Golestan University of Medical Sciences
- Motto in English: With participation, empathy, and collective wisdom, we strive for the health of our beloved Iran.
- Type: public
- Chancellor: Dr Mohsen Ebrahimi
- Academic staff: 370
- Students: 3748
- Location: Gorgan, Golestan, Iran
- Campus: Urban;
- Language: Persian, English
- Website: goums.ac.ir

= Golestan University of Medical Sciences =

Golestan University of Medical Sciences (GOUMS) (دانشگاه علوم پزشکی و خدمات بهداشتی درمانی گلستان) is located in Gorgan, northeastern Iran, south of the Caspian Sea. The university was first established in 1967 and consists of seven major faculties: Medicine, Dentistry, Public Health, New Technologies in Medical Sciences, Paramedicine, Nursing and Midwifery, and the Center for Medical Education Studies and Development.

The International Campus Branch of Golestan University of Medical Sciences began its educational activities in August 2013 and accepts Iranian and non-Iranian students.

This university has 7 vice-chancellors including development and management, education, student culture, treatment, health, food and medicine, and vice-chancellor for research and technology, and 55 educational groups.
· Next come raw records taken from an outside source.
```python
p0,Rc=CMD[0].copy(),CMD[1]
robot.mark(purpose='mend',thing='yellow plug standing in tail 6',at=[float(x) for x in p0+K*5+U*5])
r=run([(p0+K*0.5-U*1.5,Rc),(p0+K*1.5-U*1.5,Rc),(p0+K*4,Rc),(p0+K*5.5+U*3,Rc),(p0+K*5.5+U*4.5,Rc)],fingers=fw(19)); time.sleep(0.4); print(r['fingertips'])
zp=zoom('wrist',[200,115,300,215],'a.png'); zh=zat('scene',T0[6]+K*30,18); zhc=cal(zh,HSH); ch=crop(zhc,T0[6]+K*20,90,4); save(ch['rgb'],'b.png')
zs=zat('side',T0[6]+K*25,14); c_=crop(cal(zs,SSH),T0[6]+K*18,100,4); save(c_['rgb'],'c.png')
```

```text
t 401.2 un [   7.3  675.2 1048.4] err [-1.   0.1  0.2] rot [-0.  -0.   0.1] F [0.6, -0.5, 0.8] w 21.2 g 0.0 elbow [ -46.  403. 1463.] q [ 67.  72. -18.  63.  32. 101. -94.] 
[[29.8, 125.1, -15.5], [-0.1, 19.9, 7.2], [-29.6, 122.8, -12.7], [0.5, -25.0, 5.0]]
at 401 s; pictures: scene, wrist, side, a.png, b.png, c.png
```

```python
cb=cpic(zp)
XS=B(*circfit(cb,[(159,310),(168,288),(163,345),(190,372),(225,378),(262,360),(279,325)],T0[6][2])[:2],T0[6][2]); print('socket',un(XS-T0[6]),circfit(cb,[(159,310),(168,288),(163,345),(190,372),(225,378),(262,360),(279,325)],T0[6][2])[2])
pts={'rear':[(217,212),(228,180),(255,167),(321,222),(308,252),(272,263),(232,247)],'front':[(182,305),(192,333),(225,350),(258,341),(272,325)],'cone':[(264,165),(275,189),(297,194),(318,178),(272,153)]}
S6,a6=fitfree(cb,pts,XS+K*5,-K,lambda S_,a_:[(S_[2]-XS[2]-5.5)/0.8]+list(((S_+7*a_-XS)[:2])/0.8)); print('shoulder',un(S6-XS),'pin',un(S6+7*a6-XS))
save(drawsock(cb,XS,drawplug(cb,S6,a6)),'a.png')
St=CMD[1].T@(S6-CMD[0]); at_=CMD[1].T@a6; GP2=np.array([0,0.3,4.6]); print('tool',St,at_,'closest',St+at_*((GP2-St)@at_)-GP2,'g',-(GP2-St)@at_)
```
This university has 22 research centers including gastroenterology and liver, infectious diseases, health management and social development, nursing research center, dentistry, clinical research development of Sayyad Shirazi Hospital, congenital anomalies, support for clinical research development of 5 Azar, stem cells, environmental health, rheumatology, cancer research, ischemic, metabolic, psychiatry, children, health of food and pharmaceutical products and supplements, cellular and molecular, neuroscience, laboratory sciences, reproductive health and counseling in midwifery, student research committee, as well as 2 research centers entitled biomedicine and clinical sciences of Jorjani.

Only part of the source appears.